A career in neurobiology can take the aspiring science professional into manufacturing, private industry, hospitals, laboratories and classrooms. Their primary responsibilities and how much they earn varies, according to the work environment and goal. Depending on the focus and education level, a career as a neurobiologist can be financially rewarding.
Neurobiologists, also referred to as neuroscientists, are medical scientists specializing in neuroscience. The field can include a number of different career paths, including research and analysis, teaching, product development and engineering.

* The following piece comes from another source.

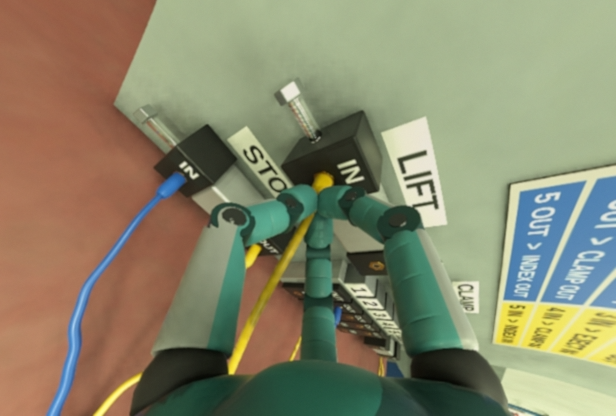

Working in the private sector, academia and industrial industry, neurobiologists can develop treatment for medical conditions, advance medical knowledge to create new fields of scientific study through research tools and techniques, and educate aspiring college students in neuroscience.
Neurobiologists study the anatomy and physiology of the nervous system. As a neurobiologist, you will conduct research on problems and issues linked with the development, behavior and learning of humans by studying brain function. Salary, educational requirements and experience for career neurobiologists will vary, depending on job function, but the basic skills required for this career choice typically include excellent analytical and problem-solving skills, with a strong academic background in natural sciences like biology and physiology. Strong mathematical aptitude is also a strong asset.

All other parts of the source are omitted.